Many of you were with us earlier this year—in this building—when we made a number of major announcements regarding the program. First, we announced that the IU Foundation had purchased this historic building, the former home of the Republic newspaper and one of seven Columbus buildings to have been named as a National Historic Landmark, and that it would be home to the architecture program.

Second, Mayor Lienhoop announced that the people of Columbus would generously commit $2 million to support the building out of this space though a public/private partnership involving the city’s Redevelopment Commission, the leaders of the Community Education Coalition, and many of you who are here tonight. On behalf of Indiana University, I want to express our most sincere thanks to all of you who helped make the renovation of this building possible with your generous philanthropic contributions. And, more generally, I want to express our thanks to Mayor Lienhoop, John Burnett, Rick Johnson, and the many others of you who are here tonight, for your steadfast support for the establishment of academic programs in design and architecture here in Columbus.

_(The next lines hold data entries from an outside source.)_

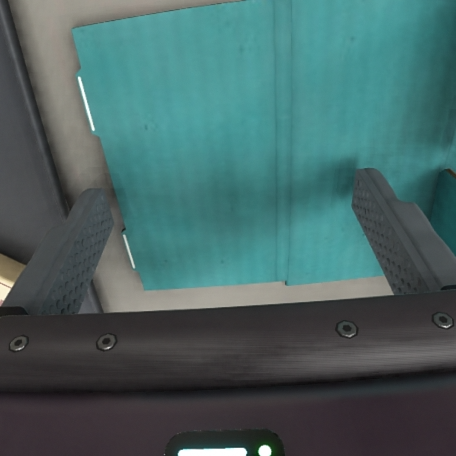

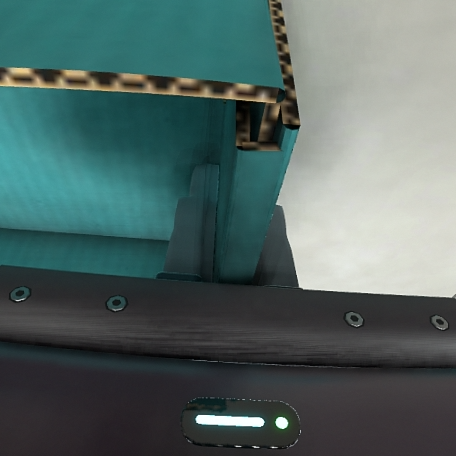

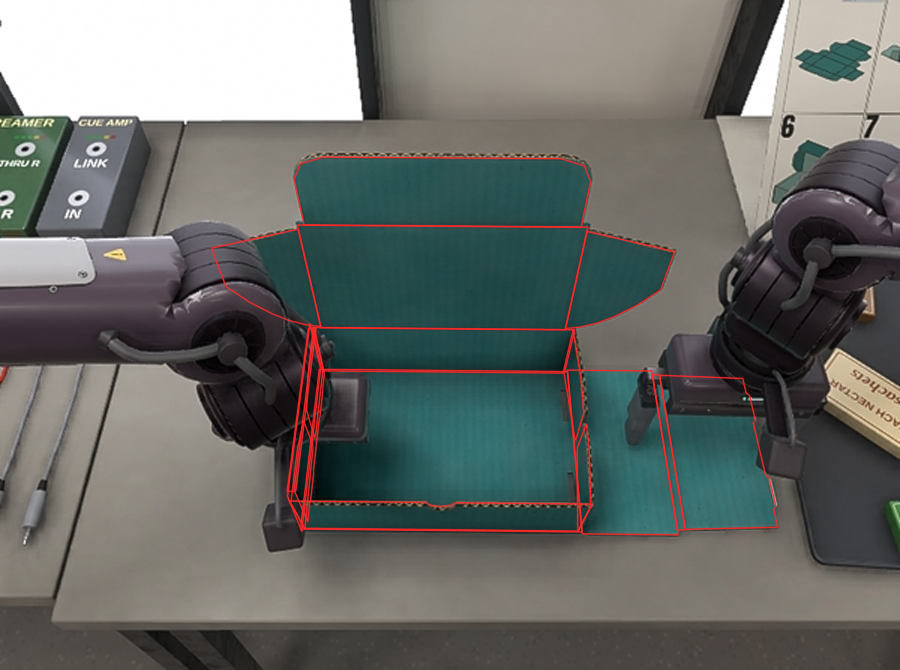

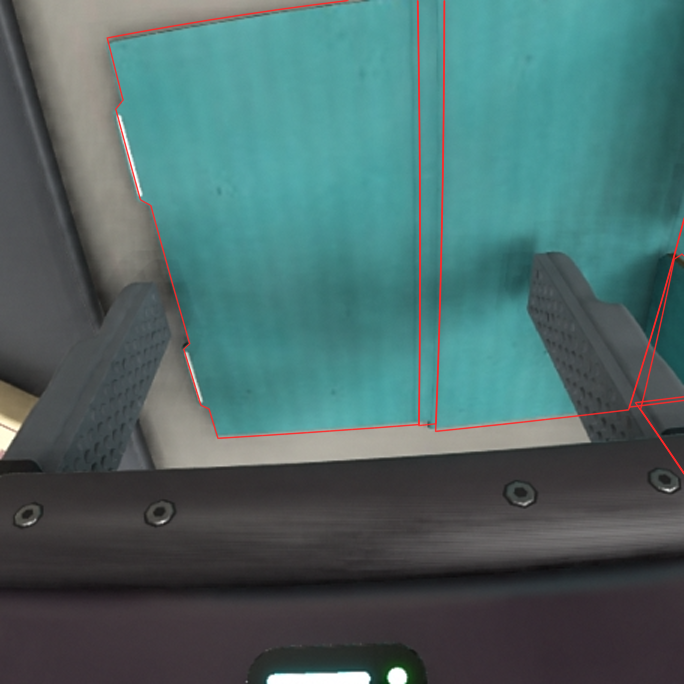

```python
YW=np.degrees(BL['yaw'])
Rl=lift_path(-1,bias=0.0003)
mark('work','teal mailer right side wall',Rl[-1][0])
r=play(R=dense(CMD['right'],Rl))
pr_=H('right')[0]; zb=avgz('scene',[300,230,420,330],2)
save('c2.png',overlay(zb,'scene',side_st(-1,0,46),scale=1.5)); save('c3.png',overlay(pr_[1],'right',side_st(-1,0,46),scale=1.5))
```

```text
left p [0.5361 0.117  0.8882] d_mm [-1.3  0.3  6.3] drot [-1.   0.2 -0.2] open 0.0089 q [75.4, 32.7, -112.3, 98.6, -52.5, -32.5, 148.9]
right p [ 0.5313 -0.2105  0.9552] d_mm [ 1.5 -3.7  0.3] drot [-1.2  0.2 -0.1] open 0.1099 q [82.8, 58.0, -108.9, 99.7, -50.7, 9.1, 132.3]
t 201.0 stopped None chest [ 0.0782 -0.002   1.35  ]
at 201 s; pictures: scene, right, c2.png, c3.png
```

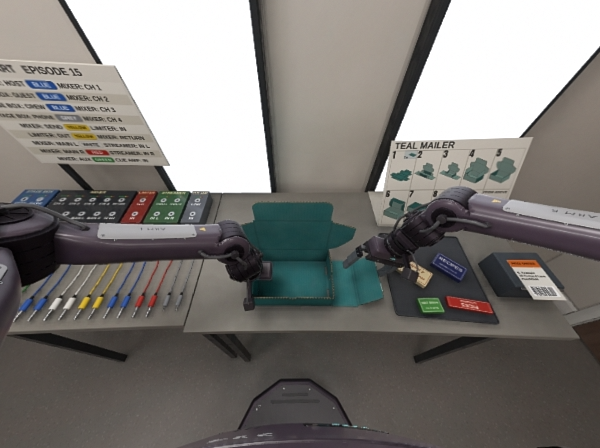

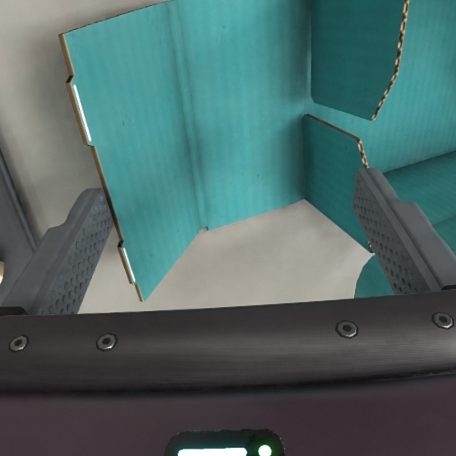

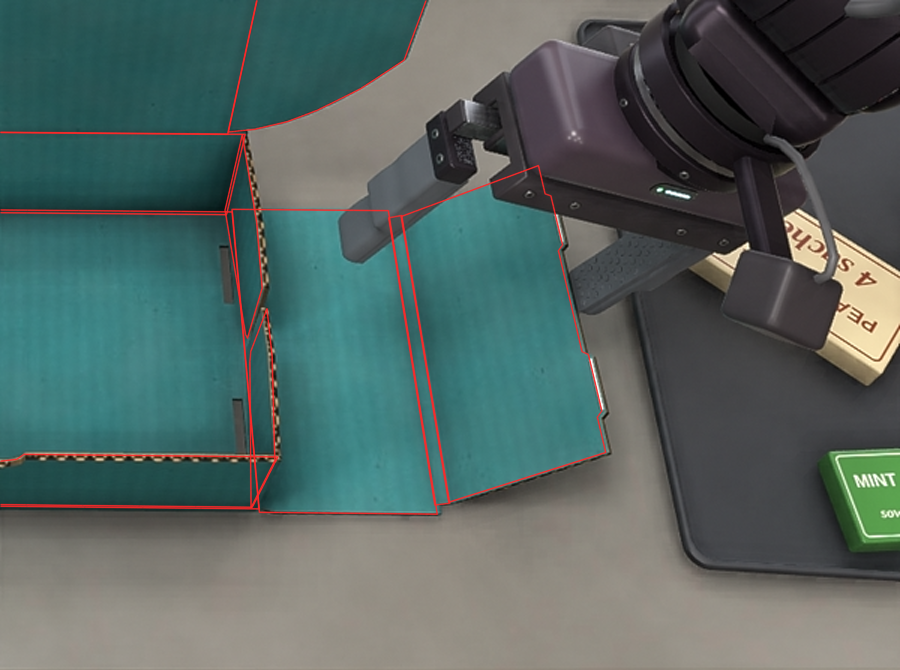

In addition, at the event in this building last spring, we announced that the program would be named the J. Irwin Miller Architecture Program in honor of former Cummins Chairman and CEO, J. Irwin Miller, whose vision, genius, and courage were, in large measure, responsible of the development of Columbus as one of the world’s great centers of architecture.

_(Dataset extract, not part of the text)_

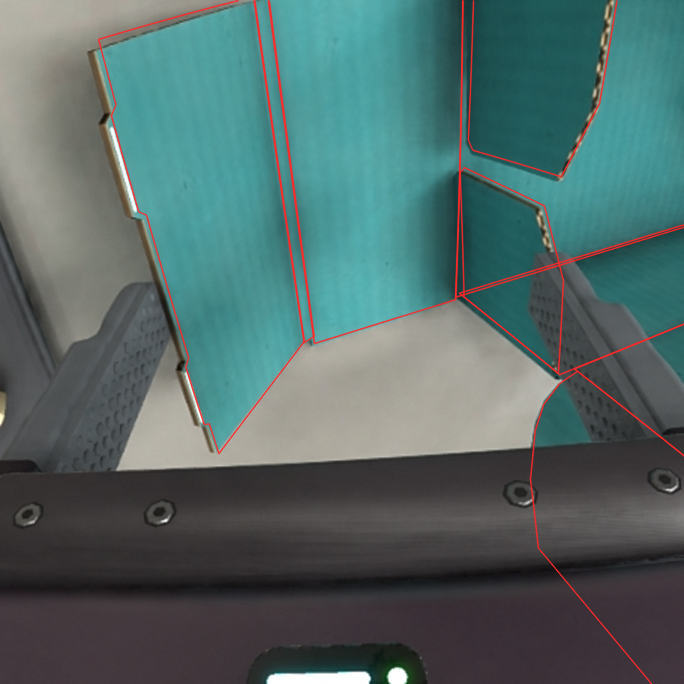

As you will hear from Dean Faimon, the first students entered the J. Irwin Miller Architecture Program this fall. They now have the unrivalled opportunity to study and visit the exemplary buildings, landscapes, design, and art of one of the nation’s great cities for modern architecture.

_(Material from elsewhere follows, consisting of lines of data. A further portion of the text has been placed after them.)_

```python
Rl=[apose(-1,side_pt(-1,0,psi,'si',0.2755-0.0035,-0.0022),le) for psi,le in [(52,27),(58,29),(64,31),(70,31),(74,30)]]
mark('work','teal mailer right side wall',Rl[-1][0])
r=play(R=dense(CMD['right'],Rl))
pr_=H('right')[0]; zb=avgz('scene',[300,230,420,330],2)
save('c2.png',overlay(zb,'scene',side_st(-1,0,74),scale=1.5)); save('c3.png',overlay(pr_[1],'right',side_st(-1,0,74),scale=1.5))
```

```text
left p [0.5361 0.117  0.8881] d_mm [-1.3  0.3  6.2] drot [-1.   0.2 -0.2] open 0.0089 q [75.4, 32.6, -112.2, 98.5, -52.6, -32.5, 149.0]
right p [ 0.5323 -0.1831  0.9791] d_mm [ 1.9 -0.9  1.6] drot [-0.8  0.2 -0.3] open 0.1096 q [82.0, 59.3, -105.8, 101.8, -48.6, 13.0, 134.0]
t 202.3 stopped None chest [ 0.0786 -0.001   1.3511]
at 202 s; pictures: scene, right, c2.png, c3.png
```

The program will help meet the considerable national and local need for professional architects and designers. As you may have heard me say before, in Indiana alone, the employment of architects is projected to grow by 15 percent over the next decade—a growth rate considerably higher than the national average.1

Conclusion

J. Irwin Miller once wrote about the importance of providing an outstanding education to architects. While he was writing about the Yale School of Architecture, his words apply equally, especially in the world today, to Indiana University and to the new program that bears his name.

Universities are concerned, he wrote, “with the conservation and the constant restatement of human values in a society containing so many dehumanizing forces. Architecture is concerned with the kind of visual life we all will lead. It is thus an indispensable component of humane education, and indeed of civilized human existence as well."2

So, all of us at Indiana University are delighted that here, in this great and elegant building, which itself exemplifies excellence in design, we have established—in partnership with the citizens of this great city—a superb laboratory for architecture education right in the heart of Columbus, where students are acquiring the knowledge and skills they will need to become civic-minded, innovative, and imaginative architects and designers.

All of us are deeply grateful for your support, which is helping make all of this possible.

And now, it is my pleasure to introduce the provost of Indiana University Bloomington, Lauren Robel. Please join me in welcoming Provost Robel.

Source Notes

1. Indiana Department of Workforce Development, “Employment Outlook Projections,” Web, Accessed April 27, 2018.

2. J. Irwin Miller, as quoted in Robert A. M. Stern, Jimmy Stamp, Pedagogy and Place: 100 Years of Architecture Education at Yale, (Yale University Press, 2016), ix.